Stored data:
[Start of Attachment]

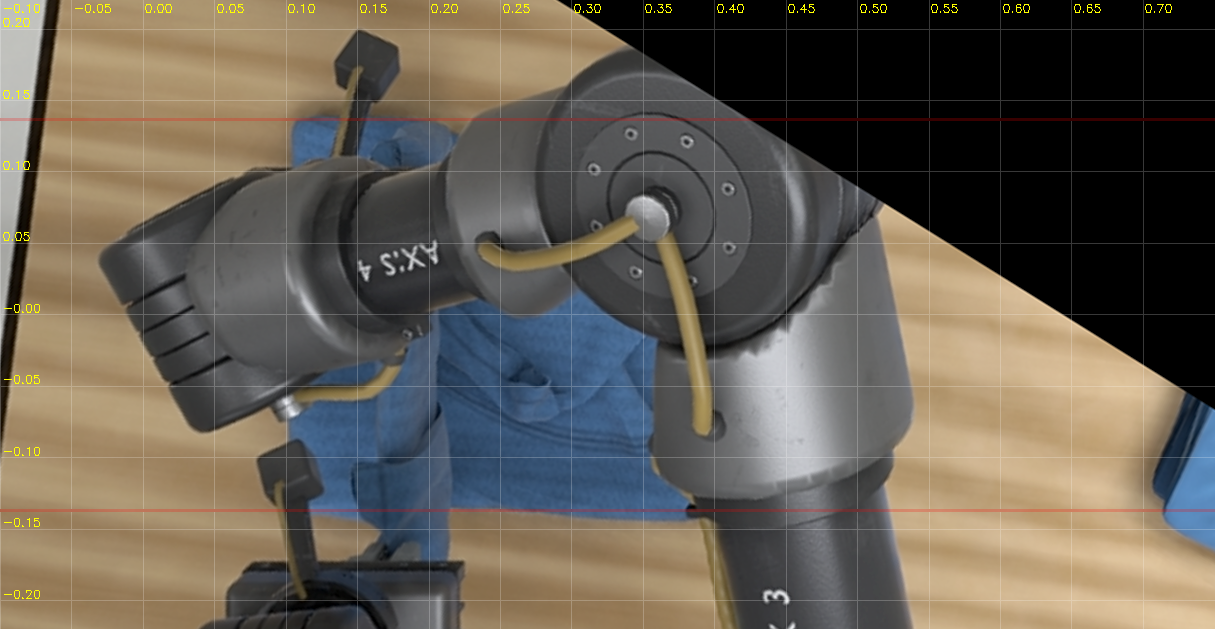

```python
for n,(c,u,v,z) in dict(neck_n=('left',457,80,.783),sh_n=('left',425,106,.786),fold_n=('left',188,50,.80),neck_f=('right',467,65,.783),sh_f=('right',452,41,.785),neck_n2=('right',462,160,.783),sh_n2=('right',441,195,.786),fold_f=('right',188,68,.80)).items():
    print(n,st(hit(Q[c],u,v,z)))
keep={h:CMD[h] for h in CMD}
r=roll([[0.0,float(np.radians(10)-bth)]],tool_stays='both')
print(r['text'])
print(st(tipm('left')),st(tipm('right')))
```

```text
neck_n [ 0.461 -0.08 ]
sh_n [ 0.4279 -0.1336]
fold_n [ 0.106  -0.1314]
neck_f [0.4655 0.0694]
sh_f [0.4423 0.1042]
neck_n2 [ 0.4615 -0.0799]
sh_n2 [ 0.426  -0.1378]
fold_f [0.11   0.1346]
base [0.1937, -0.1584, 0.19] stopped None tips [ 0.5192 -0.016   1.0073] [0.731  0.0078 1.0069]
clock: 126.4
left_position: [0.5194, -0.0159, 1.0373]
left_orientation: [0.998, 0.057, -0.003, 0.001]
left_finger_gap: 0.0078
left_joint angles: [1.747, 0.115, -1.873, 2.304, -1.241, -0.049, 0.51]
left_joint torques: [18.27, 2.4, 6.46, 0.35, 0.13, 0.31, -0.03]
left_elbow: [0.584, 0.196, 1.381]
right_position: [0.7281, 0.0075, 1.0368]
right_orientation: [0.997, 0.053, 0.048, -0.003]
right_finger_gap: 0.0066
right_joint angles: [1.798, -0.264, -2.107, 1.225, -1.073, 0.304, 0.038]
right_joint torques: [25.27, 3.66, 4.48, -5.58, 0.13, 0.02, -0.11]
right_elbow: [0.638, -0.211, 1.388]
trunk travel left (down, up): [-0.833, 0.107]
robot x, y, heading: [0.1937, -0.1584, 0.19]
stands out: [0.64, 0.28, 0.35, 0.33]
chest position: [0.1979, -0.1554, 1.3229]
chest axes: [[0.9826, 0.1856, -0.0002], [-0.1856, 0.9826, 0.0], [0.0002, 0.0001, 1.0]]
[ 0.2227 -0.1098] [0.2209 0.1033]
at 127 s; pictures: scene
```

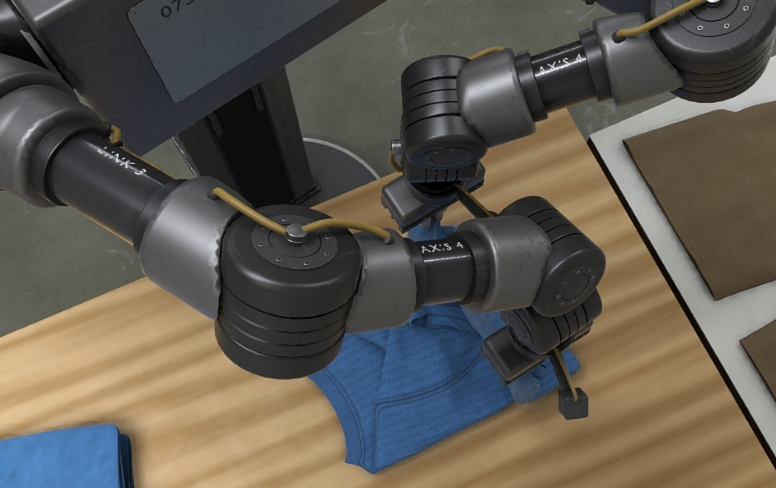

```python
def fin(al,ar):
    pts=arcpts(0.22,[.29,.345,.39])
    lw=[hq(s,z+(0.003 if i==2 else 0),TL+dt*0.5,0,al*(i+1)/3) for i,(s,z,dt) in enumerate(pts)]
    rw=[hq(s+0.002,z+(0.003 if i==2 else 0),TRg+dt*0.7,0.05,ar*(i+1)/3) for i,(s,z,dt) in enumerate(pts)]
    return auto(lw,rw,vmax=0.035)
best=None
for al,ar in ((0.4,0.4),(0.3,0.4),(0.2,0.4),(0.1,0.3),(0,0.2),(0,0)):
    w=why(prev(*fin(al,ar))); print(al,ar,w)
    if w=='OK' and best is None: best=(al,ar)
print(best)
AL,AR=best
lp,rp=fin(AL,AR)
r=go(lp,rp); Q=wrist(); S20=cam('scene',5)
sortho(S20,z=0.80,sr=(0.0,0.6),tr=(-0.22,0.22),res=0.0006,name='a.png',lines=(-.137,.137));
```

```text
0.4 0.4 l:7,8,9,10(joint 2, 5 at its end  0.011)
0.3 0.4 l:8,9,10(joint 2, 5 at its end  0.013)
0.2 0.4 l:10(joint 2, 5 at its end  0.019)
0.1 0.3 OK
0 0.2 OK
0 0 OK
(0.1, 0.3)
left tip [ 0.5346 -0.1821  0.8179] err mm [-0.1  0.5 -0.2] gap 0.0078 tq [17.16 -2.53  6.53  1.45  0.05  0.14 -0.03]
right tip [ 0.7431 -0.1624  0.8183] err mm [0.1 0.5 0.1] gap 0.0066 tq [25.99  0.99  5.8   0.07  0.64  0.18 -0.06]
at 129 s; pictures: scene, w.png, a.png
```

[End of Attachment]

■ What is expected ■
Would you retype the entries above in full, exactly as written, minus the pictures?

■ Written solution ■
```python
for n,(c,u,v,z) in dict(neck_n=('left',457,80,.783),sh_n=('left',425,106,.786),fold_n=('left',188,50,.80),neck_f=('right',467,65,.783),sh_f=('right',452,41,.785),neck_n2=('right',462,160,.783),sh_n2=('right',441,195,.786),fold_f=('right',188,68,.80)).items():
    print(n,st(hit(Q[c],u,v,z)))
keep={h:CMD[h] for h in CMD}
r=roll([[0.0,float(np.radians(10)-bth)]],tool_stays='both')
print(r['text'])
print(st(tipm('left')),st(tipm('right')))
```

```text
neck_n [ 0.461 -0.08 ]
sh_n [ 0.4279 -0.1336]
fold_n [ 0.106  -0.1314]
neck_f [0.4655 0.0694]
sh_f [0.4423 0.1042]
neck_n2 [ 0.4615 -0.0799]
sh_n2 [ 0.426  -0.1378]
fold_f [0.11   0.1346]
base [0.1937, -0.1584, 0.19] stopped None tips [ 0.5192 -0.016   1.0073] [0.731  0.0078 1.0069]
clock: 126.4
left_position: [0.5194, -0.0159, 1.0373]
left_orientation: [0.998, 0.057, -0.003, 0.001]
left_finger_gap: 0.0078
left_joint angles: [1.747, 0.115, -1.873, 2.304, -1.241, -0.049, 0.51]
left_joint torques: [18.27, 2.4, 6.46, 0.35, 0.13, 0.31, -0.03]
left_elbow: [0.584, 0.196, 1.381]
right_position: [0.7281, 0.0075, 1.0368]
right_orientation: [0.997, 0.053, 0.048, -0.003]
right_finger_gap: 0.0066
right_joint angles: [1.798, -0.264, -2.107, 1.225, -1.073, 0.304, 0.038]
right_joint torques: [25.27, 3.66, 4.48, -5.58, 0.13, 0.02, -0.11]
right_elbow: [0.638, -0.211, 1.388]
trunk travel left (down, up): [-0.833, 0.107]
robot x, y, heading: [0.1937, -0.1584, 0.19]
stands out: [0.64, 0.28, 0.35, 0.33]
chest position: [0.1979, -0.1554, 1.3229]
chest axes: [[0.9826, 0.1856, -0.0002], [-0.1856, 0.9826, 0.0], [0.0002, 0.0001, 1.0]]
[ 0.2227 -0.1098] [0.2209 0.1033]
at 127 s; pictures: scene
```


```python
def fin(al,ar):
    pts=arcpts(0.22,[.29,.345,.39])
    lw=[hq(s,z+(0.003 if i==2 else 0),TL+dt*0.5,0,al*(i+1)/3) for i,(s,z,dt) in enumerate(pts)]
    rw=[hq(s+0.002,z+(0.003 if i==2 else 0),TRg+dt*0.7,0.05,ar*(i+1)/3) for i,(s,z,dt) in enumerate(pts)]
    return auto(lw,rw,vmax=0.035)
best=None
for al,ar in ((0.4,0.4),(0.3,0.4),(0.2,0.4),(0.1,0.3),(0,0.2),(0,0)):
    w=why(prev(*fin(al,ar))); print(al,ar,w)
    if w=='OK' and best is None: best=(al,ar)
print(best)
AL,AR=best
lp,rp=fin(AL,AR)
r=go(lp,rp); Q=wrist(); S20=cam('scene',5)
sortho(S20,z=0.80,sr=(0.0,0.6),tr=(-0.22,0.22),res=0.0006,name='a.png',lines=(-.137,.137));
```

```text
0.4 0.4 l:7,8,9,10(joint 2, 5 at its end  0.011)
0.3 0.4 l:8,9,10(joint 2, 5 at its end  0.013)
0.2 0.4 l:10(joint 2, 5 at its end  0.019)
0.1 0.3 OK
0 0.2 OK
0 0 OK
(0.1, 0.3)
left tip [ 0.5346 -0.1821  0.8179] err mm [-0.1  0.5 -0.2] gap 0.0078 tq [17.16 -2.53  6.53  1.45  0.05  0.14 -0.03]
right tip [ 0.7431 -0.1624  0.8183] err mm [0.1 0.5 0.1] gap 0.0066 tq [25.99  0.99  5.8   0.07  0.64  0.18 -0.06]
at 129 s; pictures: scene, w.png, a.png
```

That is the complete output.